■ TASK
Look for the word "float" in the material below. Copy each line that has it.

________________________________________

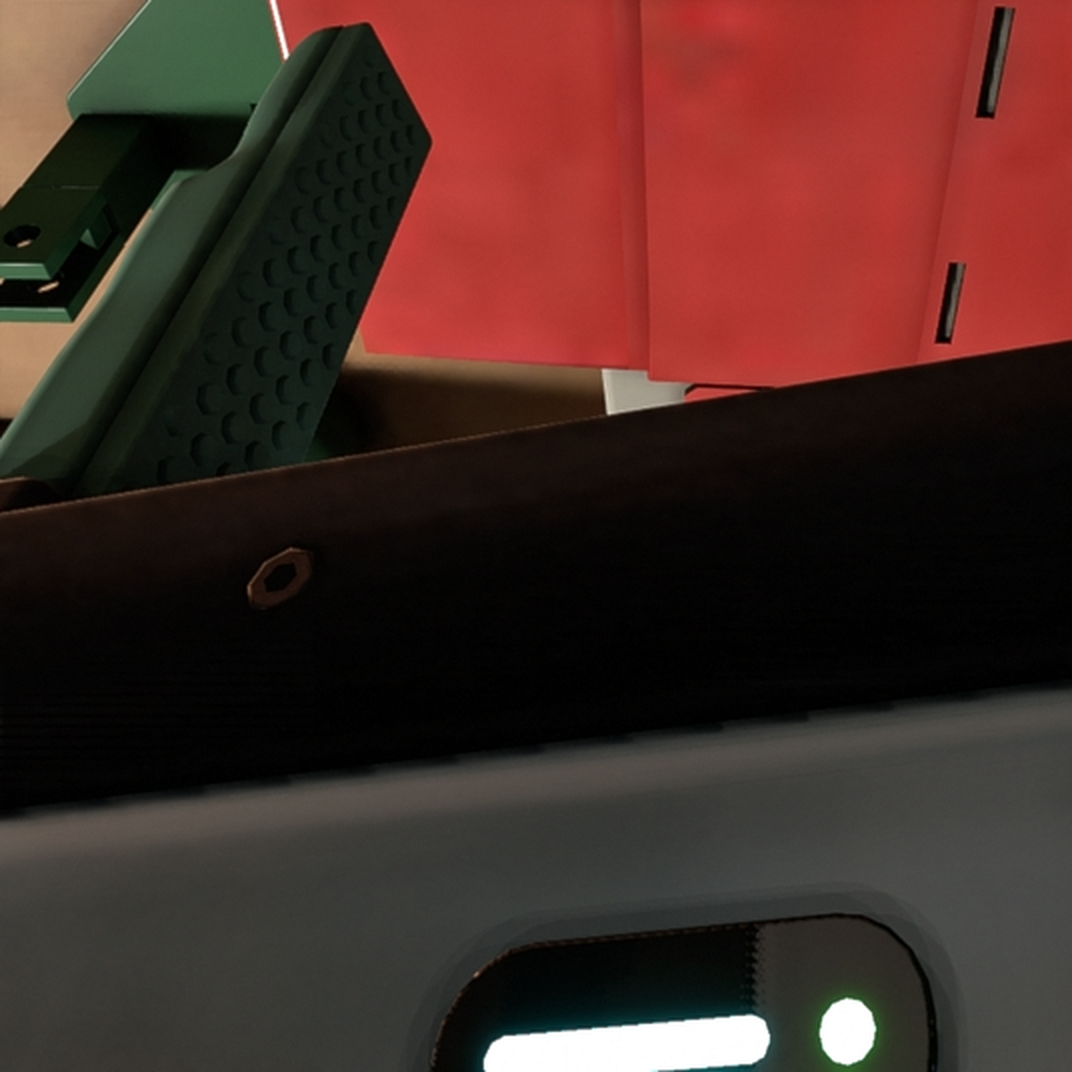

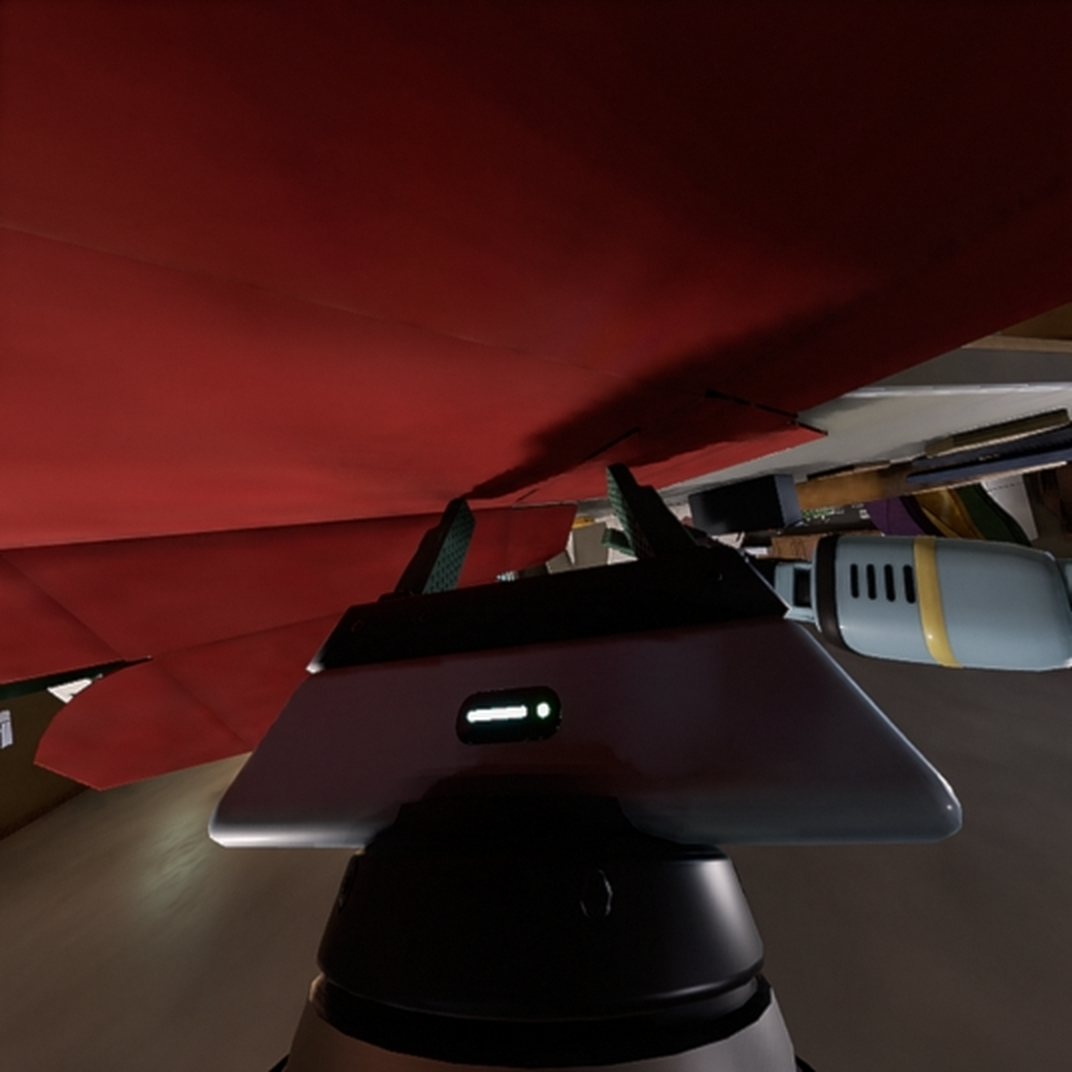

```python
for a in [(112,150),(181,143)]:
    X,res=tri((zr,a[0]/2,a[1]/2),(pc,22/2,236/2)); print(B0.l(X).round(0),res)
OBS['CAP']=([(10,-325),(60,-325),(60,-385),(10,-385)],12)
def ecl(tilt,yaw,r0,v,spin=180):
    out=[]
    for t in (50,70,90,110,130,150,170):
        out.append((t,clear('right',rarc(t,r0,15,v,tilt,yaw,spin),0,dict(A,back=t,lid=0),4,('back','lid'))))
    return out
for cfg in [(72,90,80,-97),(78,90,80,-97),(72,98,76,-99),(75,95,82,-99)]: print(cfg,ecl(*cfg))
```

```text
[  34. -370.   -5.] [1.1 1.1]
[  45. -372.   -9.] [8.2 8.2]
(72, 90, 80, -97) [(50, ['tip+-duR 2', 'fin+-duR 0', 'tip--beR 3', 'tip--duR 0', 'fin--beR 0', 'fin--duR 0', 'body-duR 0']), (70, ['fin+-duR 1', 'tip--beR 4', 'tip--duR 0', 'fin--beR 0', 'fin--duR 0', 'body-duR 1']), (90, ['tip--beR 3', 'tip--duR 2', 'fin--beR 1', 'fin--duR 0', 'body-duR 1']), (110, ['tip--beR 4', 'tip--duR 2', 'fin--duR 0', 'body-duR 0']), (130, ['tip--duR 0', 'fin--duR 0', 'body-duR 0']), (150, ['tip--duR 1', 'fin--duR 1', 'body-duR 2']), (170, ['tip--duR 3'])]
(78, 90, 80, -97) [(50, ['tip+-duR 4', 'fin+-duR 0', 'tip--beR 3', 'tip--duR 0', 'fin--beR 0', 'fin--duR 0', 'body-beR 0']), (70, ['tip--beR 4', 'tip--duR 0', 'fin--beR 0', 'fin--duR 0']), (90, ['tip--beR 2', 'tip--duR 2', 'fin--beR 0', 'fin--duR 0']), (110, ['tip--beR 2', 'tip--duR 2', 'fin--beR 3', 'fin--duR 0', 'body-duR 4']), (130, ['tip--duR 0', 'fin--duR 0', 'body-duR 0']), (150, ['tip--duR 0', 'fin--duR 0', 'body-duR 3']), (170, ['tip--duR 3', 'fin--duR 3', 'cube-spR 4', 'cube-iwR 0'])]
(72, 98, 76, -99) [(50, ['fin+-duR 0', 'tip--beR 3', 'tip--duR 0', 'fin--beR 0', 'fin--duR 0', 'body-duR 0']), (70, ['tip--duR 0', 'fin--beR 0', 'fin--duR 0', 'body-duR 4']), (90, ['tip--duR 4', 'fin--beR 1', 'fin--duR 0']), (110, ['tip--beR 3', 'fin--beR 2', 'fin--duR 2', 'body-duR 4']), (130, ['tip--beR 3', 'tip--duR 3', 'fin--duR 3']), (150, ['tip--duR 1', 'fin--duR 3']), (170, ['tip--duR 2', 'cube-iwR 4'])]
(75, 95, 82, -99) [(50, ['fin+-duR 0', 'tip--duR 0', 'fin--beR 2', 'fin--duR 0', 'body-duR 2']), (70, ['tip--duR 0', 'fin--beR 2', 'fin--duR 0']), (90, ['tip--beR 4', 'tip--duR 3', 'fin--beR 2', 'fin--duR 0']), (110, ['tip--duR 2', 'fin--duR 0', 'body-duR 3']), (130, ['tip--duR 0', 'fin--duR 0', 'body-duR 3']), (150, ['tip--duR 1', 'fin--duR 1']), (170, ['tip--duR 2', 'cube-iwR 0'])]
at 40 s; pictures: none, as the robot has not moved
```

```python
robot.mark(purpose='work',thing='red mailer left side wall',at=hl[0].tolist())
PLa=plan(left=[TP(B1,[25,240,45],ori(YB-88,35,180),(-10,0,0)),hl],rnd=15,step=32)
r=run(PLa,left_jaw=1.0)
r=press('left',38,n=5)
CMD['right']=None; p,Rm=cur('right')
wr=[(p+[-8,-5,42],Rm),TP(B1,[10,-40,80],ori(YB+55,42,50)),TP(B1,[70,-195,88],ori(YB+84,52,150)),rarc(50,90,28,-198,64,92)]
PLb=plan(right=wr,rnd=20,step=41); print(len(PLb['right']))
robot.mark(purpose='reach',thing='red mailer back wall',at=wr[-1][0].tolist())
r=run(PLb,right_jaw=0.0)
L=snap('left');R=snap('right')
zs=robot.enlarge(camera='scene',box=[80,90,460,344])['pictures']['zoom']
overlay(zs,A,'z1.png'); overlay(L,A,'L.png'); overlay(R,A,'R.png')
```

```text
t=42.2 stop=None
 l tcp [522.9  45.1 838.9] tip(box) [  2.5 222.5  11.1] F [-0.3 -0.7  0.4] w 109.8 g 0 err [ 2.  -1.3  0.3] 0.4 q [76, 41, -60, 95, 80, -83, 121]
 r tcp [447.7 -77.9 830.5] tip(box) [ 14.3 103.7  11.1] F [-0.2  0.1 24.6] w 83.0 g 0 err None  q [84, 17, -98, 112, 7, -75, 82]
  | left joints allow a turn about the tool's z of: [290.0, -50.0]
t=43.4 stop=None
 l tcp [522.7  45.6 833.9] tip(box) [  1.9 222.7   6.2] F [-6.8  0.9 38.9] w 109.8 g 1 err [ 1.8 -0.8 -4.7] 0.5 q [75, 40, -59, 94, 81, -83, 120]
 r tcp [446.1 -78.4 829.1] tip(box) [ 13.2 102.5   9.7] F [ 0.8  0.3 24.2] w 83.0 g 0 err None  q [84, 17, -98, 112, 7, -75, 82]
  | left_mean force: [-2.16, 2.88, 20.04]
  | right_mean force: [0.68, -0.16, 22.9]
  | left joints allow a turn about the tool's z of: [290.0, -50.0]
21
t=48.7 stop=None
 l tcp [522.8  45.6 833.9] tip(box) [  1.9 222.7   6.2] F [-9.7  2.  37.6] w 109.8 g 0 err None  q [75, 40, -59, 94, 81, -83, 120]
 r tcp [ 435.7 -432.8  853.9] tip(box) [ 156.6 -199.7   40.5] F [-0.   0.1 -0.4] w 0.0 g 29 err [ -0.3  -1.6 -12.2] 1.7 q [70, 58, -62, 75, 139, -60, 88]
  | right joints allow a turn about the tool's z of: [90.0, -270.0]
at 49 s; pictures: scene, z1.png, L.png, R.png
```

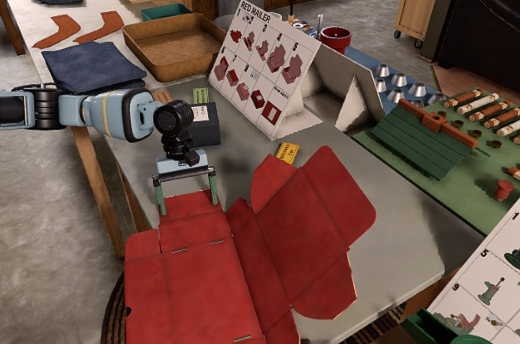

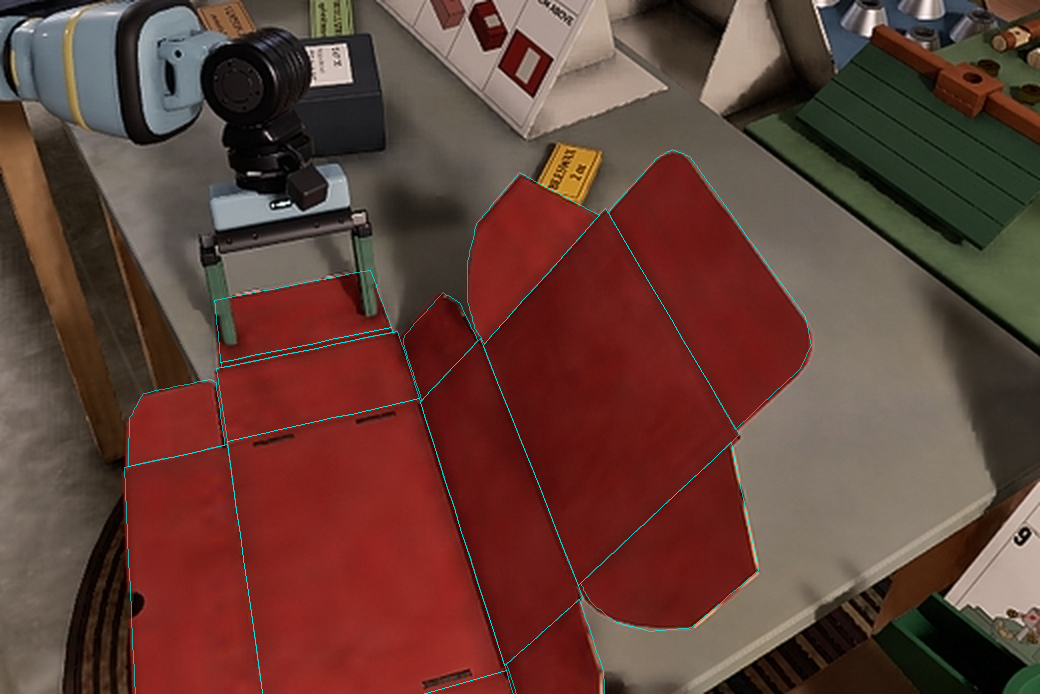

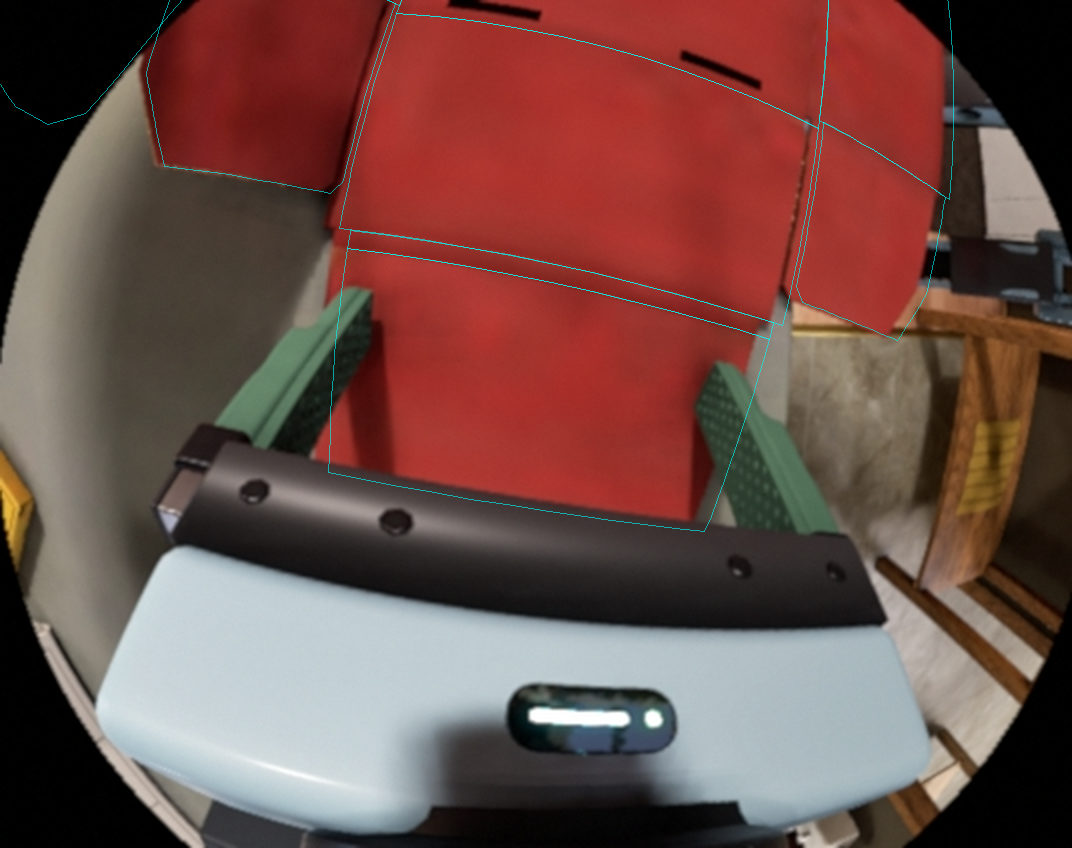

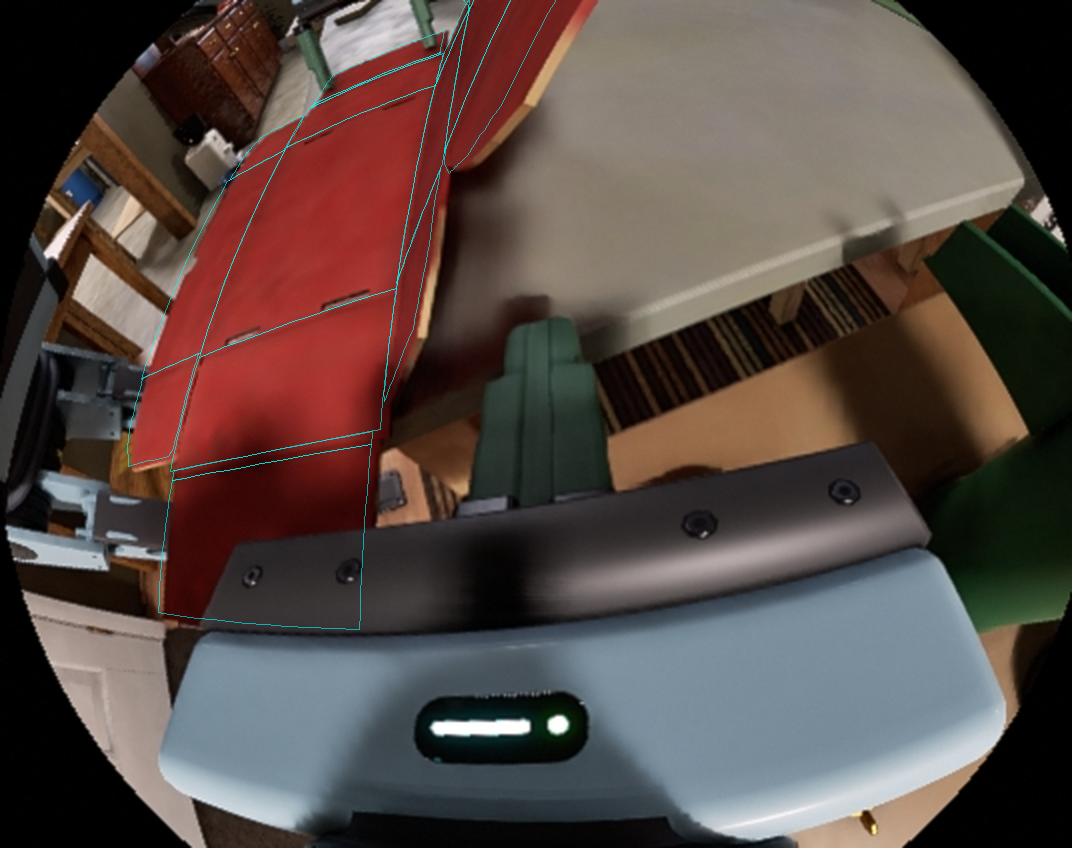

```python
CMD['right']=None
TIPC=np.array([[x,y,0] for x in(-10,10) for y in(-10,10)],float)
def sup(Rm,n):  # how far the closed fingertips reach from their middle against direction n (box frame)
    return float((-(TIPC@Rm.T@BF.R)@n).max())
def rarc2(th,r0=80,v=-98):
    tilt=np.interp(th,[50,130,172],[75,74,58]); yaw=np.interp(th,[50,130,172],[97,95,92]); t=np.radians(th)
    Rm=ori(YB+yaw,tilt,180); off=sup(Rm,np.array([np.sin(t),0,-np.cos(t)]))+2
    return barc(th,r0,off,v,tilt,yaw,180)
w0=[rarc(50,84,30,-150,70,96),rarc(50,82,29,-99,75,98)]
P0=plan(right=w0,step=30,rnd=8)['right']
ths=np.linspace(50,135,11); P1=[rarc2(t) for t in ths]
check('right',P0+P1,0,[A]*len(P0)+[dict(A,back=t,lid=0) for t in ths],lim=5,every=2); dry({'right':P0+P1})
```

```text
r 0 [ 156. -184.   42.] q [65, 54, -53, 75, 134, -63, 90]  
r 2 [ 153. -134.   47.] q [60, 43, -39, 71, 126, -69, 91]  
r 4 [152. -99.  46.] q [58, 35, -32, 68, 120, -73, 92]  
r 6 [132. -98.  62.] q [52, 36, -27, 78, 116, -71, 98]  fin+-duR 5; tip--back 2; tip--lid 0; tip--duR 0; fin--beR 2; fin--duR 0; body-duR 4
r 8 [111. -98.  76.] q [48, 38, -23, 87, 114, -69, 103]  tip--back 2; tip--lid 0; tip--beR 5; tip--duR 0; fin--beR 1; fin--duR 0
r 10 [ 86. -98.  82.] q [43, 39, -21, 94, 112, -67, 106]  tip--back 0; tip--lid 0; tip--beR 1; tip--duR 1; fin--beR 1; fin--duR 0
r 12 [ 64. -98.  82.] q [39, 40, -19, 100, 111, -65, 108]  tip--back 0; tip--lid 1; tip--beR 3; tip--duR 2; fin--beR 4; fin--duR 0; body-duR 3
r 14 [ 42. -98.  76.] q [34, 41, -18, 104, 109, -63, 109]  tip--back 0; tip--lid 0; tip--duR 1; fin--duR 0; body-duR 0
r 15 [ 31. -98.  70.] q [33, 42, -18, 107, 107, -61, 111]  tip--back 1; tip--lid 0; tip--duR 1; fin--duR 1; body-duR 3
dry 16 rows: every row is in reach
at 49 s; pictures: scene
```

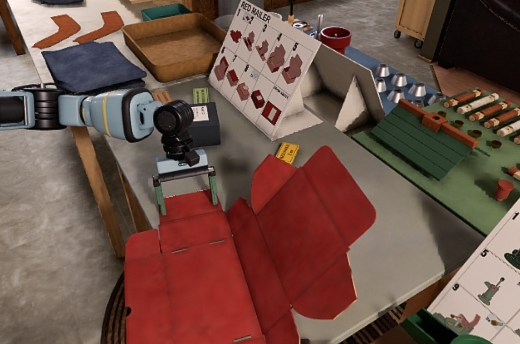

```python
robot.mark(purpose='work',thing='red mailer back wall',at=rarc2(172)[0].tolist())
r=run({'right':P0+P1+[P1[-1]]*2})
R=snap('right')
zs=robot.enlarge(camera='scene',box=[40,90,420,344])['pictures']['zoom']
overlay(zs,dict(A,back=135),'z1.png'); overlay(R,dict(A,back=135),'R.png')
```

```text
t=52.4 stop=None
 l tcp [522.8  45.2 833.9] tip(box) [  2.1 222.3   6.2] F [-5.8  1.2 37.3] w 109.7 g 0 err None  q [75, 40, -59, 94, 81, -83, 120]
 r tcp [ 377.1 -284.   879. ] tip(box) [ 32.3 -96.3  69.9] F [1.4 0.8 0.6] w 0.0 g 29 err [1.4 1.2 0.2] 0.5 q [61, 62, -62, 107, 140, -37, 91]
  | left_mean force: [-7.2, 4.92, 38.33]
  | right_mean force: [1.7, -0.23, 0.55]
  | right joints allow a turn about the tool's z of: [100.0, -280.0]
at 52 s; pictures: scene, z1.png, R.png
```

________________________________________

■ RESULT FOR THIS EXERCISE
TIPC=np.array([[x,y,0] for x in(-10,10) for y in(-10,10)],float)
    return float((-(TIPC@Rm.T@BF.R)@n).max())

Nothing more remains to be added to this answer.